The Bus Stops Here: Time to rethink transfer points, again



Transfer points were developed to address Madison's rapid growth, but political forces have seen them placed at inconvenient locations (Courtesy photo)Transfer points were developed to address Madison's rapid growth, but political forces have seen them placed at inconvenient locations (Courtesy photo)

-- The Bus Stops Here is produced monthly by members of Madison  Area Bus Advocates

Maybe it is just due to the weariness of having wrangled over the issue of transfer points cum bus hubs for so many years, but the latest five-year Transit Development Plan formally adopted in March and April of 2013 explicitly skirts the issue of transfer point location while focusing on bus stop elimination. 

Such judgment appears curious because Madison’s future depends on a healthy, vibrant, public transportation system on par (or better) with what people expect of any progressive, forward-looking urban area.  Curious, because current transfer point locations are an acknowledged disaster, whether because of safety and cost, bus routing and scheduling, or a hoped-for future Bus Rapid Transit system. 

If the main justification for system changes is that they boost ridership, can one honestly expect that ignoring the unappealing nature of the current transfer points until 2018 at the earliest will boost ridership?

Or maybe the idea is to simply compound one error after another and route buses to bypass the unpopular transfer points rather than making those stops the appealing, vibrant, and bustling places they could and should be?  Seriously, people are suggesting this.

The following is a very brief background into the current placement and condition of the transfer points that were established in July of 1998 after years of wrangling. Those stations are not only pivotal, they are also very different from what was originally proposed.

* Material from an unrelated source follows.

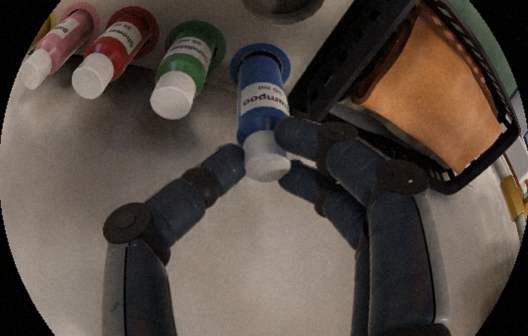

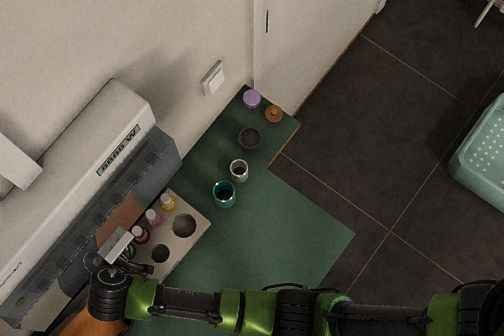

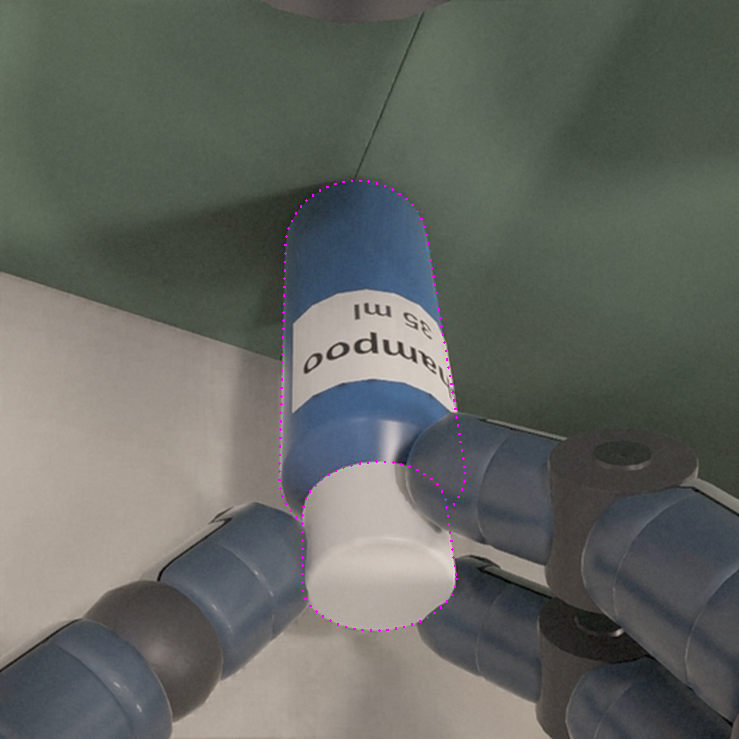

Madison more than doubled in land area between 1960 and 2010, primarily by annexing undeveloped neighboring land in a short-sighted attempt to add property to the tax rolls while discounting the debt it was acquiring for upgrading and maintaining infrastructure  (A map from the city’s 2005 Comprehensive Plan tells the story well).  In 1960 Madison had 35.7 square miles of land.   In 2010, it had 76.8 square miles of land.

Newer developments tended to use much more space - whereas older Madison neighborhoods might average ten or more people per acre (including everything, not just residences), peripheral neighborhoods might average half or less.

The auto-centric sprawl included the establishment of such peripheral shopping malls as East Towne and West Towne, and the relocation of centrally-located retail, employment centers and warehouses.

Though many planners now might think land use and transportation too interconnected to reasonably consider one without the other, most planners involved in the 2005 Comprehensive Plan did not. Metro planners did of course, linking the peripheral growth to a decline in ridership from 13.8 million passengers in 1981 to 8.9 million by 1989 even as the city’s population grew from 170,616 in 1980 to 190,766 in 1990.  If it were to survive, the system had to change from focusing exclusively on downtown.

Metro proposed the location of two hubs along what it called a “transit priority corridor” between the East and West Towne shopping malls. With them, travelers would not have to go all the way downtown to catch a bus going out in a different direction.  Metro procured a federal grant for 75 percent of the design and construction cost of hubs envisioned to be “... enclosed, climate-controlled buildings adjacent to bus parking bays” (p. 2).  There would be canopies over the boarding areas, enclosed waiting areas, camera monitors, lighting, signs, and landscaping. Just imagine that when it is 5 degrees out!

Plans were for the eastern hub to be in the parking area behind the Madison East Shopping Center and for the western hub to be on Vernon Boulevard between Segoe Road. and Midvale Blvd., an area that stays curiously unused to this day. 

The community exploded in opposition. There were the usual objections – traffic, lost parking space, noise, exhaust fumes – but whether said or not was also the stigma associated with the bus: “We are too good to ride the bus and do not want a bus hub located in our neighborhood.  Bus riders are predominantly poor, minority, elderly, disabled, or undesirable for some other reason, and we do not want them to congregate close to where we live.”

There even developed a formal Hilldale Area Citizens Committee whose reason for existence was to oppose a bus hub at Vernon Boulevard and a group on the east side to oppose a hub on Winnebago.

The original hub proposal was withdrawn in late 1990, but that did not mean the need for change withdrew as well.  Instead, Metro wanted to make a plan that would address as many concerns as possible.

Unfortunately, the lessons learned led to a far inferior set of transfer points that could be described as self-fulfilling prophecy and will hopefully be changed.  For one, the sites were away from residential areas although one might think it most convenient to be able to walk over to a major bus hub.  “What?  Walk, not drive?”

For two, there would be no enclosed waiting area.  The comfort and convenience of people who actually ride the bus and need to transfer could not trump the concern of others that enclosed shelters would attract loiterers and vagrants.  Why should the comfort of second-class citizen bus riders matter anyway?

For three, other amenities such as bathrooms or comfortable seating would likewise be eliminated to discourage loitering.  Discouraging everyone is more like it.

Surely Madison is better than this.  It is time to rethink the whole thing.